17. As regards whether the appellant would be returned to a situation where he had no family support, the Adjudicator found that the appellant would be able to return to his home village of Alvai and there have palliative care and moral support from his mother. Mr Cox has challenged this finding on the basis that the appellant's home area remained under LTTE control. However, whilst accepting that the LTTE detained the appellant between 1998 and 2000 (during which time he had to perform forced labour) and that he eventually escaped from them, the Adjudicator concluded that the appellant would no longer be of adverse interest to this organisation. In the light of the objective evidence before the Adjudicator, which included the April 2003 CIPU Report, we consider that this conclusion was entirely open to him. Even if there continue on the latest evidence to be incidents of LTTE forcibly conscripting young people, it is clear that this is no longer a regular occurrence; and there is no evidence that within the appellant's home area it has remained a regular practice after commencement of the peace process. Furthermore there was no evidence that the appellant's family in his home area continued to have any problems with the authorities or the LTTE.

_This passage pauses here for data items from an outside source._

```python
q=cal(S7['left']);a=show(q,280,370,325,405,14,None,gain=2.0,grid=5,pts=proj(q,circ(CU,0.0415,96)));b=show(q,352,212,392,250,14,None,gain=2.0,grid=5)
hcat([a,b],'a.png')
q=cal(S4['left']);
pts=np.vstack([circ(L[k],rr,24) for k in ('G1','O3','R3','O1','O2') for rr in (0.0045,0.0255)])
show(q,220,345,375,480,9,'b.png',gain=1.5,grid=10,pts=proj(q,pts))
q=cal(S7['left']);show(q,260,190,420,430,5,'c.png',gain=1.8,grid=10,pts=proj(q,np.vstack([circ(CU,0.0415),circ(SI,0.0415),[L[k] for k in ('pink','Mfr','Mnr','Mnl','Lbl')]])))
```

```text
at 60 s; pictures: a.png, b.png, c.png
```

18. Even had we found for some reason that the appellant could not return to his home area, we consider that it would still not have been reasonably likely the appellant would have to live in Sri Lanka without family support. On the appellant's own account his family members, both in Sri Lanka and the UK, had gone to extraordinary lengths to help him in the past, including by driving him to different parts of Sri Lanka. It was quite implausible, therefore, to maintain that when his family members in his home area learnt he would be arriving (and remaining) in Colombo, that they would not take steps to ensure that one or more of them joined him. As Miss Hart correctly pointed out by reference to recent objective evidence, there is freedom of movement in Sri Lanka currently, in practice as well as in theory.
19. We consider, therefore, that the Adjudicator was quite entitled when assessing the implications for this appeal of the appellant's mental health to find that he would have family support on return.

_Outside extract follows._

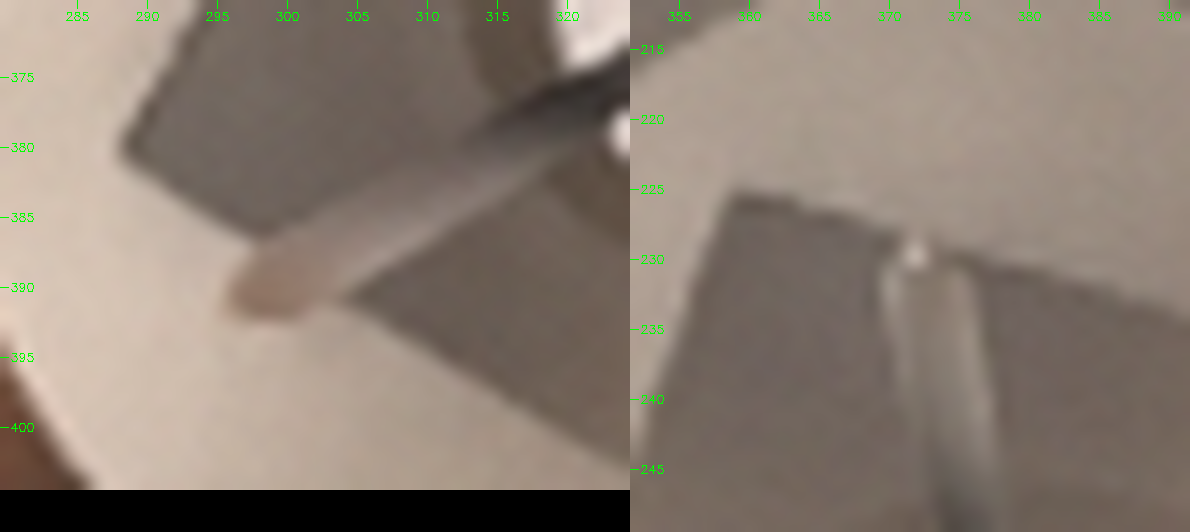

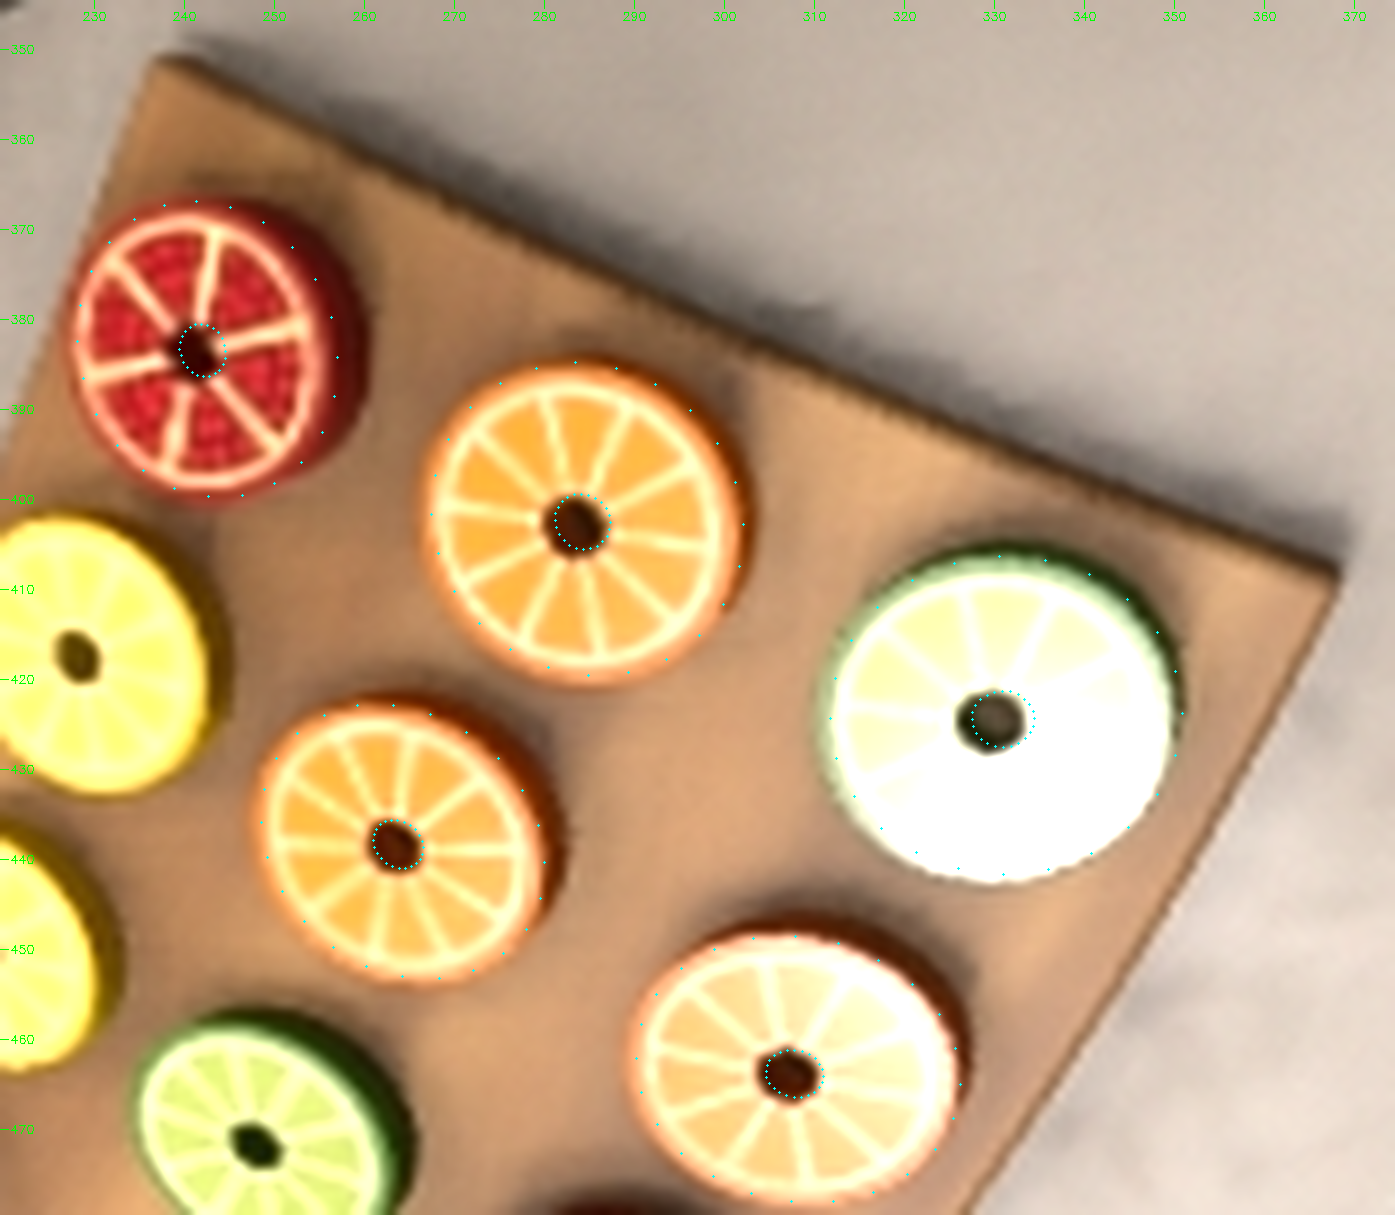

20. We also consider that it was open to the Adjudicator to find that the appellant would be able to access medical treatment in Sri Lanka, if he needed it. In this regard we note that despite the extent and length of the appellant's mental health problems, the treatment he has received has in the main consisted of antidepressant medication. Whilst he has seen psychiatrists, he has not been placed in an institutional setting for treatment, apart from two isolated occasions.
21. Turning to the assessment by two specialists that the appellant is at risk of suicide, we would make two main points. Firstly, as the Tribunal has emphasised in P (Yugoslavia), assessment of risk of suicide in the context of an asylum claim has to be made by an Adjudicator taking into account the evidence as a whole, including but not confined to the medical evidence. Doctors are not experts in conditions in destination countries, nor are they expert in or familiar with the criteria of real risk that Adjudicators have to apply under the Refugee and Human Rights Conventions. Secondly, whether or not the Adjudicator was correct to attach significance to the fact that the appellant was not “actively suicidal” in interview (with doctors), we see no error of law in his conclusion that the removal decision would not violate his right to physical and moral integrity.

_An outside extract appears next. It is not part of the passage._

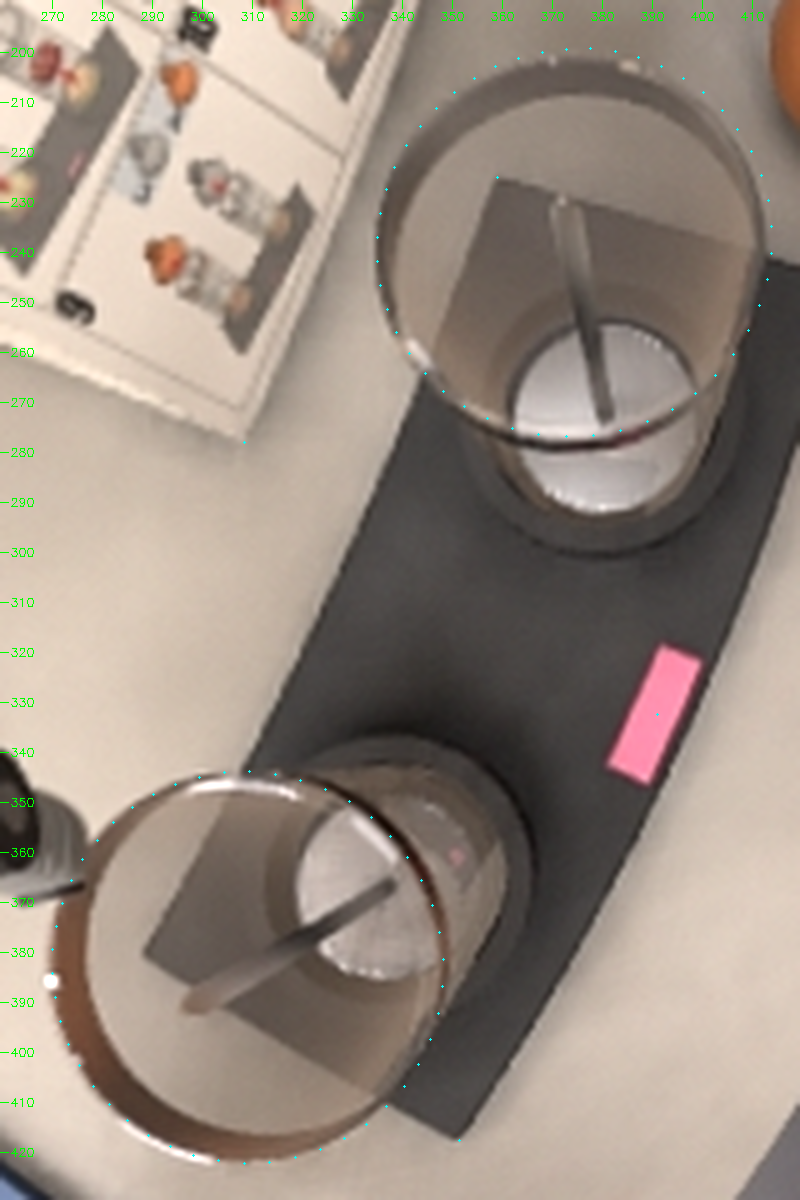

22. In this case the medical evidence was that the appellant's suicidal ideation was very closely linked to his fears about risk on return from the authorities and the LTTE. His subjective fears are also evident from his asylum interview and 17 November 2000 statement. In the letter, for example, he referred at one point to his alarm at a recent incident he had heard about in which twenty-seven Tamil detainees had been attacked by a Sinhalese mob. However, the Adjudicator for valid reasons found that the appellant's subjective fears were not objectively based.
23. Mr Cox’s response to this finding is to argue that it does not matter what the objective reality will be for the appellant on return to Sri Lanka: it does not matter because the medical evidence is that, irrespective of objective reality, he believes he will be subjected (again) to serious harm. However, even though the medical evidence does state that he is at risk of suicide, it does not demonstrate that this appellant is delusional or unable to distinguish between reality and fantasy. In the absence of medical evidence of this kind, we do not think it can be assumed that, once the appellant realises he is required to return and that there is no prospect of further appeal, he will not take stock by reference to objective realities.
24. This is an important point in this appeal because in large part the appellant has overtly put his case on the following footing: “If you (the appellate authorities) refuse me, I will harm myself. I did it once before when I learnt of a refusal, and I will do it again”.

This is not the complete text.